Affiliation:
1. NOAA/NWS/NCEP/Climate Prediction Center, Camp Springs, Maryland
2. Department of Atmospheric Science, Colorado State University, Fort Collins, Colorado
Abstract
Abstract
Climate change experiments run on Intergovernmental Panel on Climate Change (IPCC)–class numerical models consistently suggest that increasing concentrations of greenhouse gases will lead to a poleward shift of the midlatitude jets and their associated eddy fluxes of heat and potential vorticity (PV). Experiments run on idealized models suggest that the poleward contraction of the jets can be traced to the effects of increased latent heating and thus locally enhanced warming in the tropical troposphere. Here the authors provide new insights into the dynamics of the circulation response to tropical tropospheric heating using transient experiments in an idealized general circulation model.

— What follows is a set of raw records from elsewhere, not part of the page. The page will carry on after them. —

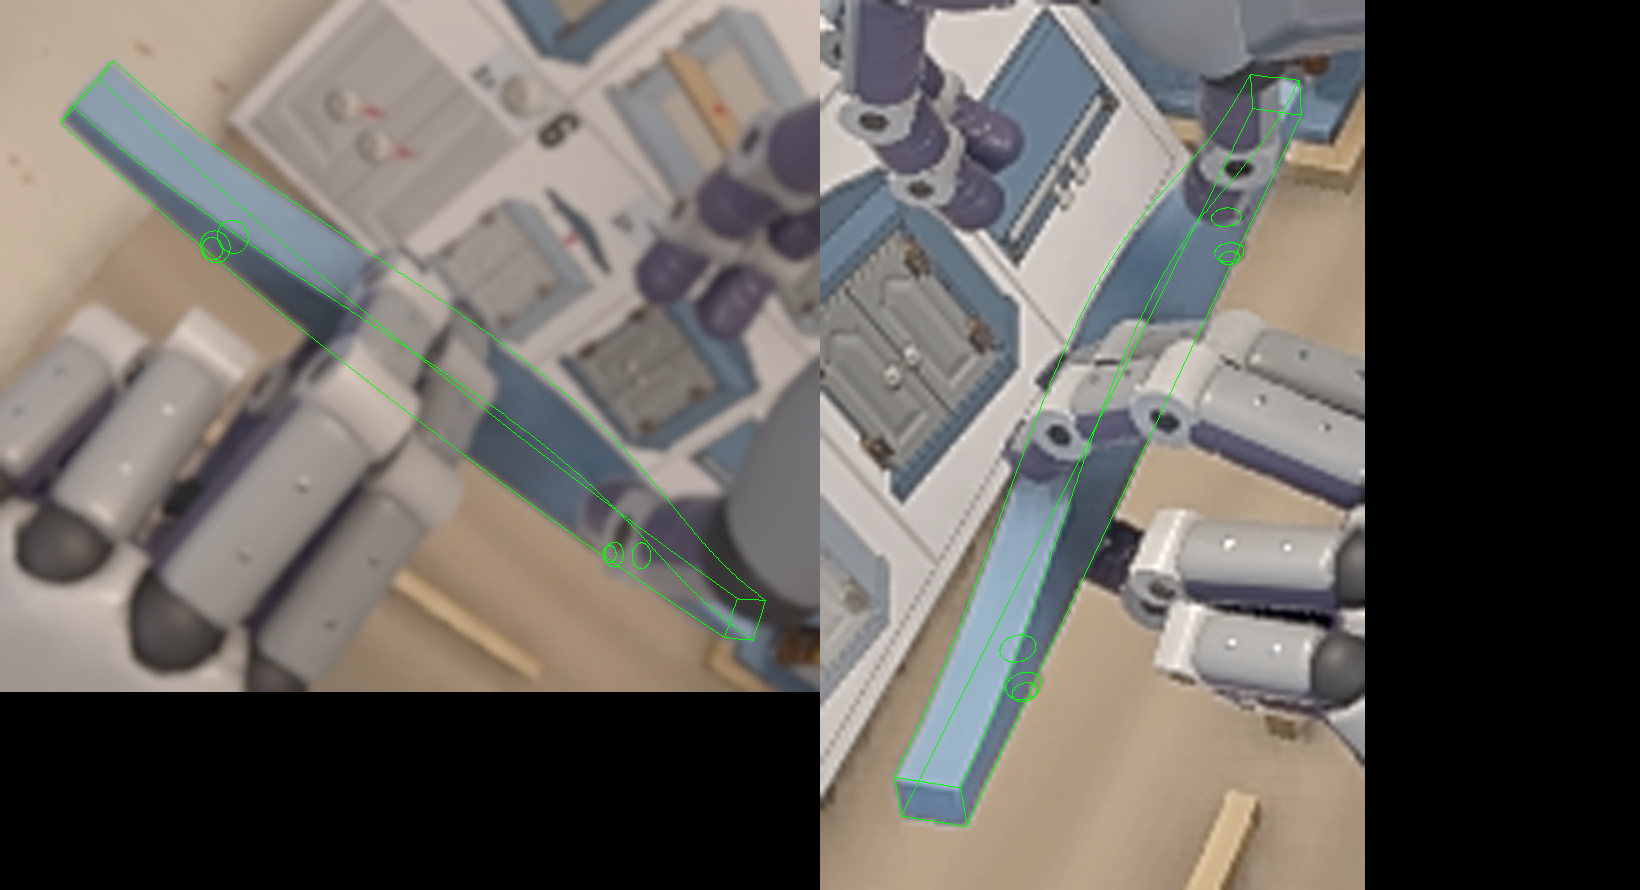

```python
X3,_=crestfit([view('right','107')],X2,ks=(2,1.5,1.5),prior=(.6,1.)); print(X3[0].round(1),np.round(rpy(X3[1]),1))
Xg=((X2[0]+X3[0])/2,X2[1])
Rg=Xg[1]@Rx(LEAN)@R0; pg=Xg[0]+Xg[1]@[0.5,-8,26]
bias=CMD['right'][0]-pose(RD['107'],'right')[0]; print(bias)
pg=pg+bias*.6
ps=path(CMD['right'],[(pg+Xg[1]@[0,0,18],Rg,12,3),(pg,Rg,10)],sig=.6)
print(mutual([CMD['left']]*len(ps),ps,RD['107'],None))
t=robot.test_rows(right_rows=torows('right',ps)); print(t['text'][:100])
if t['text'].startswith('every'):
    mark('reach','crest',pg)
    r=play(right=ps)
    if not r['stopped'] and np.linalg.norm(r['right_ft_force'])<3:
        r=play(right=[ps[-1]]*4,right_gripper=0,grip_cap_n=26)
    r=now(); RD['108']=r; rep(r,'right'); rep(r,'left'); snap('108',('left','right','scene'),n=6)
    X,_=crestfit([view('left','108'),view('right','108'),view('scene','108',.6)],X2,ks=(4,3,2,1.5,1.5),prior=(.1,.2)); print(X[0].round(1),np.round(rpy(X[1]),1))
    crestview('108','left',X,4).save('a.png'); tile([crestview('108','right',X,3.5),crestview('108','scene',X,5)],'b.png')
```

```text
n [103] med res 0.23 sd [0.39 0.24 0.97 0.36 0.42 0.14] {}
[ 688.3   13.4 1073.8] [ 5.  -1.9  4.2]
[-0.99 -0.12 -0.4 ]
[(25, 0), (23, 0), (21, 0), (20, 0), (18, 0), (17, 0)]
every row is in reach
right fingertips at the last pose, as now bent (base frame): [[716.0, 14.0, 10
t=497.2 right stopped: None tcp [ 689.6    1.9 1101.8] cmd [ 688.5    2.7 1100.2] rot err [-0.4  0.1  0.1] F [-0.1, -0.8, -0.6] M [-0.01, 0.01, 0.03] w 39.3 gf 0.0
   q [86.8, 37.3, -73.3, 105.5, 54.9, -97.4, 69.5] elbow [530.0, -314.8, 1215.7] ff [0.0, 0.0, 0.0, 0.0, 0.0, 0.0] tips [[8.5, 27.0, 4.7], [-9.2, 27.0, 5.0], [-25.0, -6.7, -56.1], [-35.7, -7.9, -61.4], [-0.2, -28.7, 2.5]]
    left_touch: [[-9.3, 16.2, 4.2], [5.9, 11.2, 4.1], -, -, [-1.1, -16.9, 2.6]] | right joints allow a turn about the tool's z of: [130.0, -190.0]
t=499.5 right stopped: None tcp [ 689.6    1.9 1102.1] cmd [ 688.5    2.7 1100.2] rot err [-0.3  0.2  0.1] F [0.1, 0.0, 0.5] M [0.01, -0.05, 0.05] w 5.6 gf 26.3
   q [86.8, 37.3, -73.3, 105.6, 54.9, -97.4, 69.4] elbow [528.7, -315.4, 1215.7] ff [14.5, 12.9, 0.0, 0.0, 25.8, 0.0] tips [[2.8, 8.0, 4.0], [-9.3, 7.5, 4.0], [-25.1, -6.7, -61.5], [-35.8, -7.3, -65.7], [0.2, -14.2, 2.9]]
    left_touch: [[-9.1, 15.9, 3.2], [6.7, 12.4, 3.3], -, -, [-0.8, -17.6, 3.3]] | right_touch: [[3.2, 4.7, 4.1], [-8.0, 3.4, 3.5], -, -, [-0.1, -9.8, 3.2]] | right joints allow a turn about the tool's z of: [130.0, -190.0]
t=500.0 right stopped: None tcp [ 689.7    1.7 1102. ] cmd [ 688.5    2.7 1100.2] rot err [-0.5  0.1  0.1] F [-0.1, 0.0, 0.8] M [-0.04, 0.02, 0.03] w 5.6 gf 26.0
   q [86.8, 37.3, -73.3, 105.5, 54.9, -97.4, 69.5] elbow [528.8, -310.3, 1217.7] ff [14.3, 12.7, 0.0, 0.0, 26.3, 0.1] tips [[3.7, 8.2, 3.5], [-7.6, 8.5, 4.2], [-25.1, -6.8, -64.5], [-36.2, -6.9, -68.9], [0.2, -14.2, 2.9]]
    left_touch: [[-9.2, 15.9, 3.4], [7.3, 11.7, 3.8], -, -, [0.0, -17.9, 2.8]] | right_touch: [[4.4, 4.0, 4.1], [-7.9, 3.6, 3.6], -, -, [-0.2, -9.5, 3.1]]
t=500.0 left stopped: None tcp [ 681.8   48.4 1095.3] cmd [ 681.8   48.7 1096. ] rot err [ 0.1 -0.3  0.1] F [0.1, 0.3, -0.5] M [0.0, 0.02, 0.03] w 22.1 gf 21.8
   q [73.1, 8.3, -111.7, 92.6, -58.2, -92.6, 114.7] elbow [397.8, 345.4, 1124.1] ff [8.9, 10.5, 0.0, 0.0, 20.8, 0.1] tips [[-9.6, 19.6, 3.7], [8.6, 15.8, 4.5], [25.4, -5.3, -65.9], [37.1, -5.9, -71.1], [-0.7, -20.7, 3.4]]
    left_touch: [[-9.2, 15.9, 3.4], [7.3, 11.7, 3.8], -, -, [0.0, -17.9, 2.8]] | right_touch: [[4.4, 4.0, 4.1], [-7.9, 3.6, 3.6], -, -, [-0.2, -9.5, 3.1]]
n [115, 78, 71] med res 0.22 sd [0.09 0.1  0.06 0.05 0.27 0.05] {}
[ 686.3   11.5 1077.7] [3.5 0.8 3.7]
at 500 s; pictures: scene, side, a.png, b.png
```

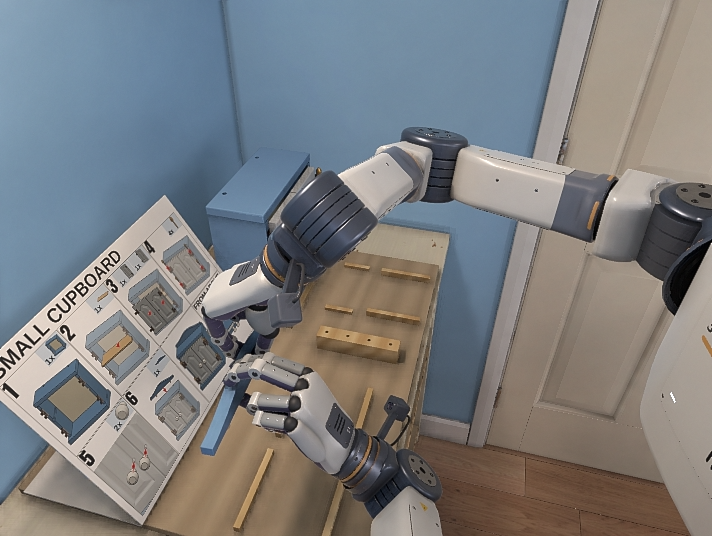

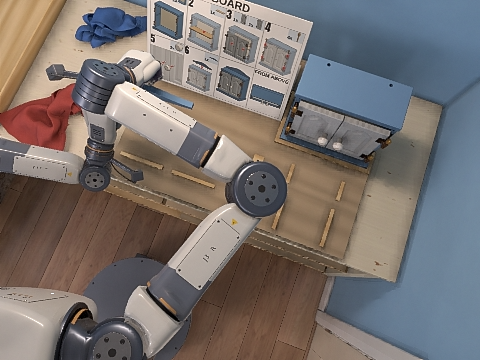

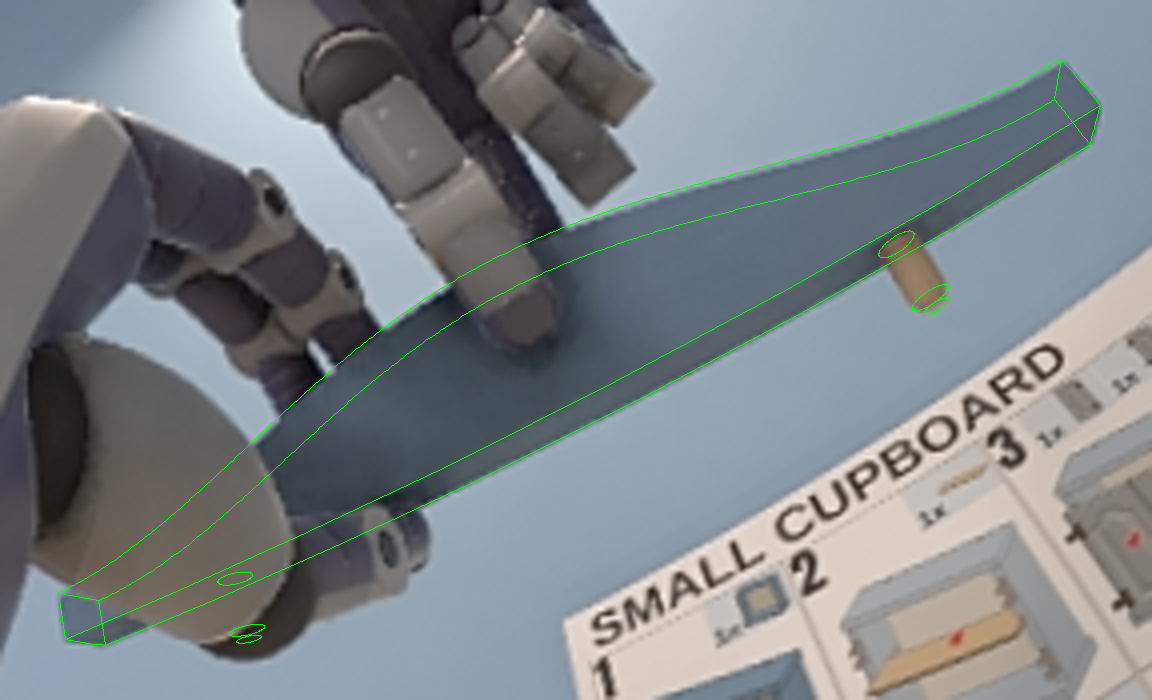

It is argued that the response of the midlatitude jets to tropical heating is driven fundamentally by 1) the projection of the heating onto the meridional slope of the lower tropospheric isentropic surfaces, and 2) a diffusive model of the eddy fluxes of heat and PV. In the lower and middle troposphere, regions where the meridional slope of the isentropes (i.e., the baroclinicity) is increased are marked by anomalously poleward eddy fluxes of heat, and vice versa. Near the tropopause, regions where the meridional gradients in PV are increased are characterized by anomalously equatorward eddy fluxes of PV, and vice versa. The barotropic component of the response is shown to be closely approximated by the changes in the lower-level heat fluxes. As such, the changes in the eddy fluxes of momentum near the tropopause appear to be driven primarily by the changes in wave generation in the lower troposphere.
Publisher
American Meteorological Society
Cited by
49 articles.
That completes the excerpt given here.